Несколько раз еще Марга подстерегала Брету, отрывая даже время от своего сна – она работала по ночам, следя за коптильней, а днем Вигдис разрешала ей немного поспать. Вместо сна Черная выслеживала Брету.
– Тварь! Уродка недоношенная! – словно собака лаяла Марга. – Тебе не жить!
Брета молчала, терпела, ни словом не противореча неожиданно появившейся противнице. Она стала бояться Черную, как боятся злобной собаки, скрытно покрывающейся и норовящей исподтишка укусить. Только где-нибудь увидев черноволосую, старалась обойти, переждать, или вообще уйти в другую сторону. Но частенько избежать встречи не получалось. В один из дней, утром, Марга явилась в свинарник, быстро подошла, и, ни слова не говоря, выплеснула Брете в лицо котелок кипятка, удовлетворенно улыбаясь...
Брета закричала – как кричит иной раз пойманный хищником заяц, прощаясь с жизнью.
Обожженную и почти ослепшую её отвели к Вигдис.
Коровья королева вспылила. По лицу ее почти ничего не было заметно. Но на щеках дрогнули желваки. И глаза сузились в недобрые щелочки. Из темного лица словно выглянула та самая свирепая медведица.
Привели Маргу.
– Она сама на себя опрокинула бадью с кипятком, – кричала Марга, вырываясь из рук Самы и Керлин. – Эта свинья ошпаренная меня оговаривает! Я ничего не делала!
Старая ведунья-великанша брезгливо и презрительно наблюдала за изворотами южанки.
– Она – свободная хьярнка, такая же, как и я, – жестко выговорила Вигдис. – Ты – рабыня с тармом.
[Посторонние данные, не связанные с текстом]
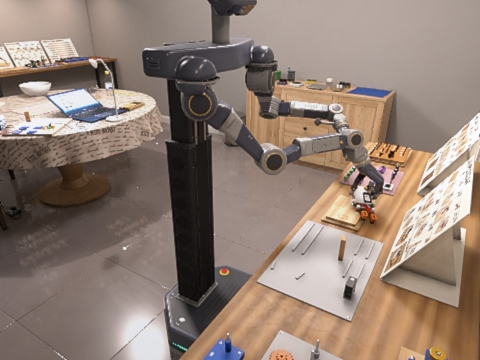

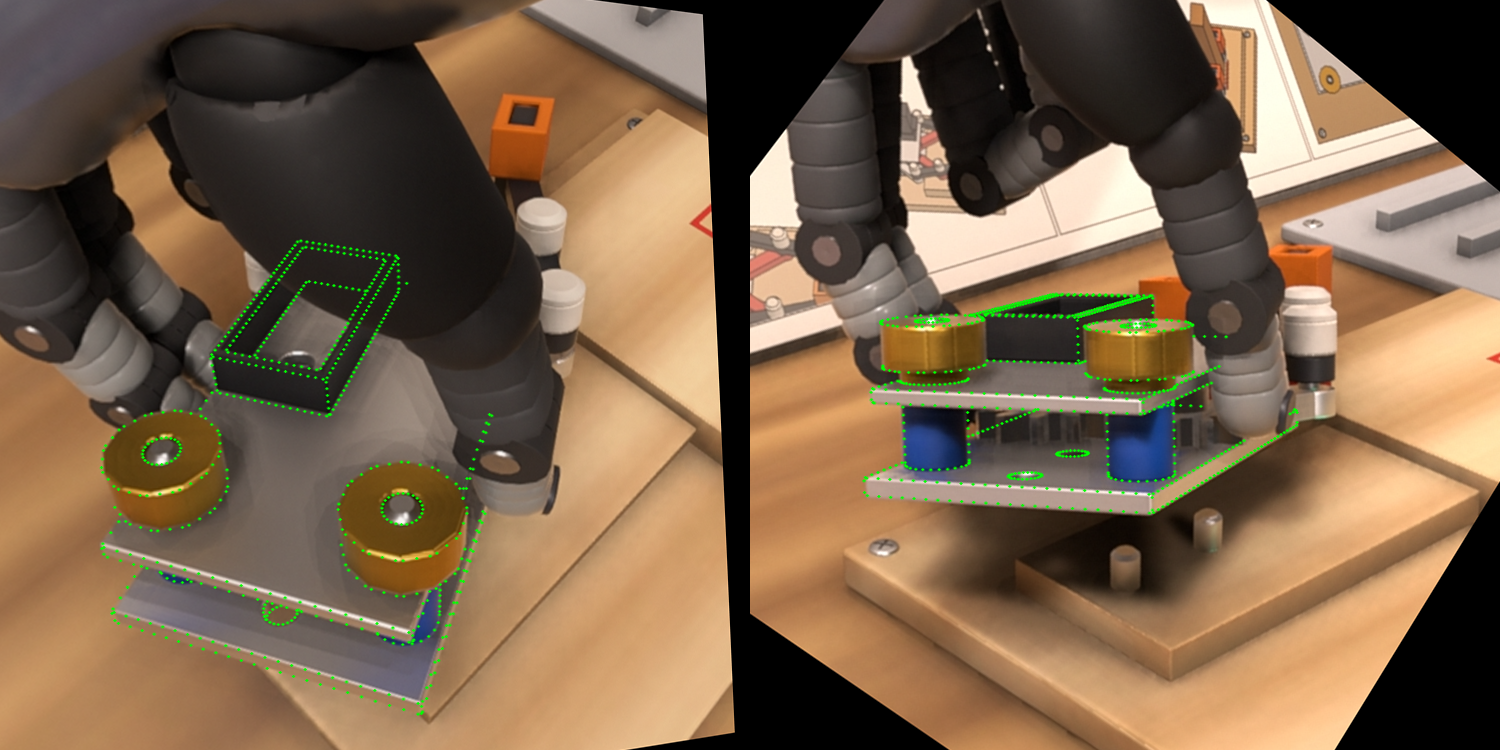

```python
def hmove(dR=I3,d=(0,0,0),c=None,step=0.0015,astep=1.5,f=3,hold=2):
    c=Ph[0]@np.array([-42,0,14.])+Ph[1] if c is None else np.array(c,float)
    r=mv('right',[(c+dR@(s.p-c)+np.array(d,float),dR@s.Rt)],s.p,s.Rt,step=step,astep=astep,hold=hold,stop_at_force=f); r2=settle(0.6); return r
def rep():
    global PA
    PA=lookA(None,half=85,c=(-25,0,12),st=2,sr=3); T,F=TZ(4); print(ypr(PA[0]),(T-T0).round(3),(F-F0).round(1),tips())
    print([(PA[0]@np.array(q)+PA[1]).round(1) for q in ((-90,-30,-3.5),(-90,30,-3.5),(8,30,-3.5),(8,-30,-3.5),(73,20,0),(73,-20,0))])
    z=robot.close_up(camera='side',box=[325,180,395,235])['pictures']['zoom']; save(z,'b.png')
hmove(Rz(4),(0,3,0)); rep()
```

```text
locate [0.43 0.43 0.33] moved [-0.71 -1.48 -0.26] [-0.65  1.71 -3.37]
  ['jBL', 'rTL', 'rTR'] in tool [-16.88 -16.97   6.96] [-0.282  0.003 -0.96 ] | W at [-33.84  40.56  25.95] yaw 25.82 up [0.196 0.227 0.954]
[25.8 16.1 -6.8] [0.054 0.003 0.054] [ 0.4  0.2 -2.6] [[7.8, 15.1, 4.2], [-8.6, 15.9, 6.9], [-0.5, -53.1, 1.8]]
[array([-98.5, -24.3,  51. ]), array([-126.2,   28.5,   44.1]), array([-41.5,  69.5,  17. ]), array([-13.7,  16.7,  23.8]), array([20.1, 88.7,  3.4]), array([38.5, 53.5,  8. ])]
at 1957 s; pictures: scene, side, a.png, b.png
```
Ты будешь наказана.
В котле нагрели лодочной смолы. И, заломив визжащую и отчаянно сопротивляющуюся Маргу, залепив ей глаза глиной, окунули лицом в горячее варево. Раздался страшный вопль.
– Свинья, говоришь, ошпаренная? – жестоко произнесла Вигдис, подойдя к извивающейся Марге. – Есть люди похуже и грязнее свиней. Теперь твое лицо будет таким же черным и уродливым, как и твоя душа. С завтрашнего дня ты вместо Белой будешь прибирать в хлеву. Ей я найду другое занятие. Все дерьмо и грязь в твоем распоряжении. Будешь отлынивать от работы – накажу сильнее. Вздумаешь убежать – прикажу приковать к ноге камень.
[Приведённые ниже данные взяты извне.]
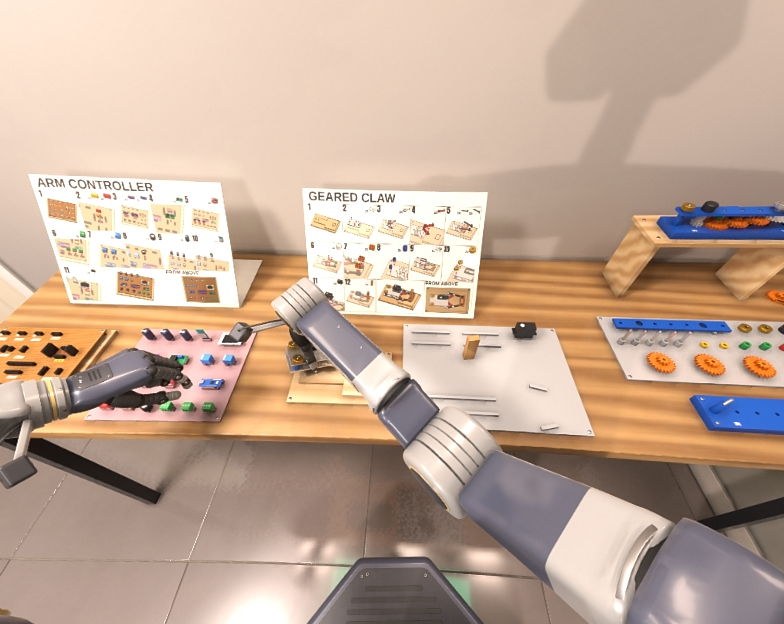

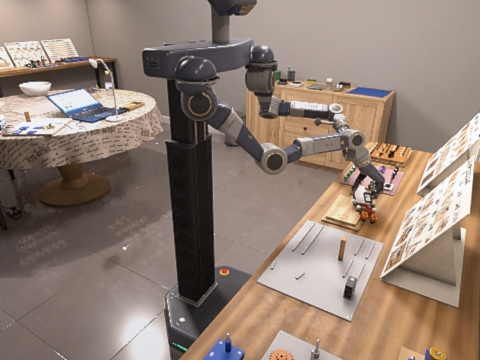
У Бреты лицо, шея, грудь, кисти рук оказались сильно обожженными и покрылись волдырями. Пострадали веки и глаза. Вигдис нанесла пострадавшей на раны особую мазь, которую готовила из сухих водорослей, дубовой коры, барсучьего жира, коровьей мочи и жженой собачьей шерсти.
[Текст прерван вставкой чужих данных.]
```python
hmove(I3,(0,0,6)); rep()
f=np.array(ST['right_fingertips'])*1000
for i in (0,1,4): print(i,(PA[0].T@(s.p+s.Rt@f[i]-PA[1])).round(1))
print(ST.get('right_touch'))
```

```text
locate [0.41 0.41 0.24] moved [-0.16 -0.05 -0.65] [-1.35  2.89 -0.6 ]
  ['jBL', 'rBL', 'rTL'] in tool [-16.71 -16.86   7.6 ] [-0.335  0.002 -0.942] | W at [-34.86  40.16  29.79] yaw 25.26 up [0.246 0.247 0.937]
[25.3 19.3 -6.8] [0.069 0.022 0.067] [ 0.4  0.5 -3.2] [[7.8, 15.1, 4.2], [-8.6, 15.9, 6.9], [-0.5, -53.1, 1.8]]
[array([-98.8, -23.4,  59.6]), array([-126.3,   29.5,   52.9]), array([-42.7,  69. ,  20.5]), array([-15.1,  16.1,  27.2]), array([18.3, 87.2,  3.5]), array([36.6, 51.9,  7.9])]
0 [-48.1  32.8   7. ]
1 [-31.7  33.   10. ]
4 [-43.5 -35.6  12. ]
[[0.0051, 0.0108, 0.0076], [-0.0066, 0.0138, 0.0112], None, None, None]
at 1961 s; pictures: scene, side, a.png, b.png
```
Сначала обожжённые места болели и полыхали огнем настолько сильно, что Брете хотелось разорвать саму себя. Мазь Вигдис, настоянная на моче, выжигала кожу до самого мозга... Но через некоторое время Брета почувствовала, как в ней опять забурлила кровь; похоже, так же, как и по дороге в гард, когда ее искусали скапы. Боль стала затихать и прятаться. От мази тянуло особой, изощренной вонью. Тряпка, которой Вигдис завязала ей глаза, давила темнотой; за закрытыми веками бегали черные и красные пятна.
Полыхнуло остро жалостью к себе. Защемило, ущипнуло соленым по свежей ране, поплыло; словно начал плавиться лед, собравшись талой водой – захотелось плакать. "Вот такая я, несчастливая, одна во всем белом свете, теперь останусь навсегда слепой, с изуродованным лицом..."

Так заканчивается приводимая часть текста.